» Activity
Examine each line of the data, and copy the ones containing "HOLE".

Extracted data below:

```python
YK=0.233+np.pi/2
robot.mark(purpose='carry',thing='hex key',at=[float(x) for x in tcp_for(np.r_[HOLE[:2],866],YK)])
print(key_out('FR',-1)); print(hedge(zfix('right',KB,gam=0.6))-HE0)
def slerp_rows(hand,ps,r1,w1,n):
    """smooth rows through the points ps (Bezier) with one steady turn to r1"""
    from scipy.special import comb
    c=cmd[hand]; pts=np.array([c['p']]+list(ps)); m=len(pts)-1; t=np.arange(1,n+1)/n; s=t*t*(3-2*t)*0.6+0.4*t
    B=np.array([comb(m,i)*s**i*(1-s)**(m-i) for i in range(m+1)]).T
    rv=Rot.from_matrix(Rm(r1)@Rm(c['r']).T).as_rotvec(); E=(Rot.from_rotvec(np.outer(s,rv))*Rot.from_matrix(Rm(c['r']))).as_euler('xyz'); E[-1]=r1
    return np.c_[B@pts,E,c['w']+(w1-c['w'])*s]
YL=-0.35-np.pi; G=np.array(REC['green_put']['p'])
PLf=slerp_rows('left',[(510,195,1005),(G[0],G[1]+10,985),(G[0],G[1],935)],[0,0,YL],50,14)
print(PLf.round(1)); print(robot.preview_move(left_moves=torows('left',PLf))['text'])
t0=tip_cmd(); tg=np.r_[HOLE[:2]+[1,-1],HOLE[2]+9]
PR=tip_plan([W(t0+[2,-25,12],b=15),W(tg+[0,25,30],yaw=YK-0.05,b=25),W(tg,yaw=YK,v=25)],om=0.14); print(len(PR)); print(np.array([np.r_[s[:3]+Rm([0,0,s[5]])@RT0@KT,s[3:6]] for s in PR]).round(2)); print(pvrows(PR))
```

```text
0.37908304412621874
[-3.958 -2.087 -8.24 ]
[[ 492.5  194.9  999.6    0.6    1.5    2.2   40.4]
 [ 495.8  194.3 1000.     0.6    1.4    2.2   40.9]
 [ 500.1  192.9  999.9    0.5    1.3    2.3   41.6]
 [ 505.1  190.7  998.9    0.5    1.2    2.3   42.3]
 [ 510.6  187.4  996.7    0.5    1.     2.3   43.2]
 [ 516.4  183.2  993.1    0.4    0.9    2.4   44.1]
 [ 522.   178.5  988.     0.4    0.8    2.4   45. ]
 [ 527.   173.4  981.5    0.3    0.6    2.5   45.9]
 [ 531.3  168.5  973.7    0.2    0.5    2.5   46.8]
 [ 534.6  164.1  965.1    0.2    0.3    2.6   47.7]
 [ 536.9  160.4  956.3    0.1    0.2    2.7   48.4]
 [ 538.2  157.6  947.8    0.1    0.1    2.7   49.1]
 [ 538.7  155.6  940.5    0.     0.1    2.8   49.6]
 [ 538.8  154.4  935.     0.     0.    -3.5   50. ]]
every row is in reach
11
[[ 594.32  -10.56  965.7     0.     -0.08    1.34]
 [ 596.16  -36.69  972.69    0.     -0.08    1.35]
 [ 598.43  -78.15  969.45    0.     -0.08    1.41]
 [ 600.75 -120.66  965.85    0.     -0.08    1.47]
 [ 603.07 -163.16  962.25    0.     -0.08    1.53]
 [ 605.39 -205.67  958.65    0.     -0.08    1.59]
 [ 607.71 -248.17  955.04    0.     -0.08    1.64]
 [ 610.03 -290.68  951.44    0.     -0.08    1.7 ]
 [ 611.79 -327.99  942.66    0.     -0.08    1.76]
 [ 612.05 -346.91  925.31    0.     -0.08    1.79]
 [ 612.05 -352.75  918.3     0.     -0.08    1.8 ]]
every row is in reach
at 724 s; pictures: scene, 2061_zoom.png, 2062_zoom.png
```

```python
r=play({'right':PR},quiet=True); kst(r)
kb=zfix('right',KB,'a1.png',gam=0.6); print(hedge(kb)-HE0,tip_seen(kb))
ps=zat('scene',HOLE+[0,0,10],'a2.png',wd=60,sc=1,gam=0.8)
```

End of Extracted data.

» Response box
robot.mark(purpose='carry',thing='hex key',at=[float(x) for x in tcp_for(np.r_[HOLE[:2],866],YK)])
t0=tip_cmd(); tg=np.r_[HOLE[:2]+[1,-1],HOLE[2]+9]
ps=zat('scene',HOLE+[0,0,10],'a2.png',wd=60,sc=1,gam=0.8)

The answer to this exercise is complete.